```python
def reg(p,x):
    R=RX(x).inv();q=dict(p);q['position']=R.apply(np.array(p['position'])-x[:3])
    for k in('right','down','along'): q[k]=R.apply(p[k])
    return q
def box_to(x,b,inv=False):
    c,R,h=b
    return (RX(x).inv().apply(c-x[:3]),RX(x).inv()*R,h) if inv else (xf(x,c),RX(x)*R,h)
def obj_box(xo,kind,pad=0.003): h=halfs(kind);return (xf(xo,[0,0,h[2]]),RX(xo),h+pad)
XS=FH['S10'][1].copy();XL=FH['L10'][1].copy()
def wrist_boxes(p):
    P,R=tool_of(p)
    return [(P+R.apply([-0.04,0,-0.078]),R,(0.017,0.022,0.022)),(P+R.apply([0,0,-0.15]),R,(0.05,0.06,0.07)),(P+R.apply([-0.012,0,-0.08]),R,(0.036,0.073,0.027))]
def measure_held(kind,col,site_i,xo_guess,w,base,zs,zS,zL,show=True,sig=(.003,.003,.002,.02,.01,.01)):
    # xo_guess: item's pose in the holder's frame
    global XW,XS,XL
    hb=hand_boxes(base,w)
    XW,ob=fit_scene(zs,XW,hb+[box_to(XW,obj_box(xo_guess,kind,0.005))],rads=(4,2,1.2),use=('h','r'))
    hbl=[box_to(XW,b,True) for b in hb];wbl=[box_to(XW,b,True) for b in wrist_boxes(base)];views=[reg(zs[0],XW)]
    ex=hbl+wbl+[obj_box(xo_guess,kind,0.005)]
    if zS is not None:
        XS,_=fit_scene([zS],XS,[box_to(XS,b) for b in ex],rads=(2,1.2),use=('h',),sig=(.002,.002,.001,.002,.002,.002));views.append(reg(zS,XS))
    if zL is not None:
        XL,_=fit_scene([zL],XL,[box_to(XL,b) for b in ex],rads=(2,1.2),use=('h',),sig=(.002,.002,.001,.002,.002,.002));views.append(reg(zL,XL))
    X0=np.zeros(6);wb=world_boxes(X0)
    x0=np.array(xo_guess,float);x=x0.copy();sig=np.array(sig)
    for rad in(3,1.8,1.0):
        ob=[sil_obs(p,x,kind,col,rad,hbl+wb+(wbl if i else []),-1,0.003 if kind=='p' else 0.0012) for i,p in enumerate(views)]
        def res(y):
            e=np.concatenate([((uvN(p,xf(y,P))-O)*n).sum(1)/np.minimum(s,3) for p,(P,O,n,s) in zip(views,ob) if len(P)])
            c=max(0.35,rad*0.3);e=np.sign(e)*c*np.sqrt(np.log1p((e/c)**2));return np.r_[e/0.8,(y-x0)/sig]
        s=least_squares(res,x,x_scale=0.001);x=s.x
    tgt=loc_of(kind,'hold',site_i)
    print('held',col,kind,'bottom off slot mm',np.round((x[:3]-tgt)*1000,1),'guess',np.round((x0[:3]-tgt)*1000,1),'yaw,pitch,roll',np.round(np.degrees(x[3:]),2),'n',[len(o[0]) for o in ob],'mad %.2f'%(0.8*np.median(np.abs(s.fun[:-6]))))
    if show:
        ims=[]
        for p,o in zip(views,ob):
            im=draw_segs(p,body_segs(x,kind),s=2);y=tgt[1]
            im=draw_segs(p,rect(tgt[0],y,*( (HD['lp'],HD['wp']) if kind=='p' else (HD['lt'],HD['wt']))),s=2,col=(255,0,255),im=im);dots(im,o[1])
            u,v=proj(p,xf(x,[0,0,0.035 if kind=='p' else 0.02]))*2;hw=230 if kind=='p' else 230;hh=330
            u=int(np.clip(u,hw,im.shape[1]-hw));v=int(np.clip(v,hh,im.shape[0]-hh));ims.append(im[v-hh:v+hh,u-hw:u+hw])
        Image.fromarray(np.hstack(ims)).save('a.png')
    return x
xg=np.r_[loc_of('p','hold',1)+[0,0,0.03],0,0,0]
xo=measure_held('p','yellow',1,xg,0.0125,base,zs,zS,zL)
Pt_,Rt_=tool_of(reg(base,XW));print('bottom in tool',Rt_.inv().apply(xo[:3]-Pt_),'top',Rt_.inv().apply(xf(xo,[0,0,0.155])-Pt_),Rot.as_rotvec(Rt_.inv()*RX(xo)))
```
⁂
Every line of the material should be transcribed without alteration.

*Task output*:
```python
def reg(p,x):
    R=RX(x).inv();q=dict(p);q['position']=R.apply(np.array(p['position'])-x[:3])
    for k in('right','down','along'): q[k]=R.apply(p[k])
    return q
def box_to(x,b,inv=False):
    c,R,h=b
    return (RX(x).inv().apply(c-x[:3]),RX(x).inv()*R,h) if inv else (xf(x,c),RX(x)*R,h)
def obj_box(xo,kind,pad=0.003): h=halfs(kind);return (xf(xo,[0,0,h[2]]),RX(xo),h+pad)
XS=FH['S10'][1].copy();XL=FH['L10'][1].copy()
def wrist_boxes(p):
    P,R=tool_of(p)
    return [(P+R.apply([-0.04,0,-0.078]),R,(0.017,0.022,0.022)),(P+R.apply([0,0,-0.15]),R,(0.05,0.06,0.07)),(P+R.apply([-0.012,0,-0.08]),R,(0.036,0.073,0.027))]
def measure_held(kind,col,site_i,xo_guess,w,base,zs,zS,zL,show=True,sig=(.003,.003,.002,.02,.01,.01)):
    # xo_guess: item's pose in the holder's frame
    global XW,XS,XL
    hb=hand_boxes(base,w)
    XW,ob=fit_scene(zs,XW,hb+[box_to(XW,obj_box(xo_guess,kind,0.005))],rads=(4,2,1.2),use=('h','r'))
    hbl=[box_to(XW,b,True) for b in hb];wbl=[box_to(XW,b,True) for b in wrist_boxes(base)];views=[reg(zs[0],XW)]
    ex=hbl+wbl+[obj_box(xo_guess,kind,0.005)]
    if zS is not None:
        XS,_=fit_scene([zS],XS,[box_to(XS,b) for b in ex],rads=(2,1.2),use=('h',),sig=(.002,.002,.001,.002,.002,.002));views.append(reg(zS,XS))
    if zL is not None:
        XL,_=fit_scene([zL],XL,[box_to(XL,b) for b in ex],rads=(2,1.2),use=('h',),sig=(.002,.002,.001,.002,.002,.002));views.append(reg(zL,XL))
    X0=np.zeros(6);wb=world_boxes(X0)
    x0=np.array(xo_guess,float);x=x0.copy();sig=np.array(sig)
    for rad in(3,1.8,1.0):
        ob=[sil_obs(p,x,kind,col,rad,hbl+wb+(wbl if i else []),-1,0.003 if kind=='p' else 0.0012) for i,p in enumerate(views)]
        def res(y):
            e=np.concatenate([((uvN(p,xf(y,P))-O)*n).sum(1)/np.minimum(s,3) for p,(P,O,n,s) in zip(views,ob) if len(P)])
            c=max(0.35,rad*0.3);e=np.sign(e)*c*np.sqrt(np.log1p((e/c)**2));return np.r_[e/0.8,(y-x0)/sig]
        s=least_squares(res,x,x_scale=0.001);x=s.x
    tgt=loc_of(kind,'hold',site_i)
    print('held',col,kind,'bottom off slot mm',np.round((x[:3]-tgt)*1000,1),'guess',np.round((x0[:3]-tgt)*1000,1),'yaw,pitch,roll',np.round(np.degrees(x[3:]),2),'n',[len(o[0]) for o in ob],'mad %.2f'%(0.8*np.median(np.abs(s.fun[:-6]))))
    if show:
        ims=[]
        for p,o in zip(views,ob):
            im=draw_segs(p,body_segs(x,kind),s=2);y=tgt[1]
            im=draw_segs(p,rect(tgt[0],y,*( (HD['lp'],HD['wp']) if kind=='p' else (HD['lt'],HD['wt']))),s=2,col=(255,0,255),im=im);dots(im,o[1])
            u,v=proj(p,xf(x,[0,0,0.035 if kind=='p' else 0.02]))*2;hw=230 if kind=='p' else 230;hh=330
            u=int(np.clip(u,hw,im.shape[1]-hw));v=int(np.clip(v,hh,im.shape[0]-hh));ims.append(im[v-hh:v+hh,u-hw:u+hw])
        Image.fromarray(np.hstack(ims)).save('a.png')
    return x
xg=np.r_[loc_of('p','hold',1)+[0,0,0.03],0,0,0]
xo=measure_held('p','yellow',1,xg,0.0125,base,zs,zS,zL)
Pt_,Rt_=tool_of(reg(base,XW));print('bottom in tool',Rt_.inv().apply(xo[:3]-Pt_),'top',Rt_.inv().apply(xf(xo,[0,0,0.155])-Pt_),Rot.as_rotvec(Rt_.inv()*RX(xo)))
```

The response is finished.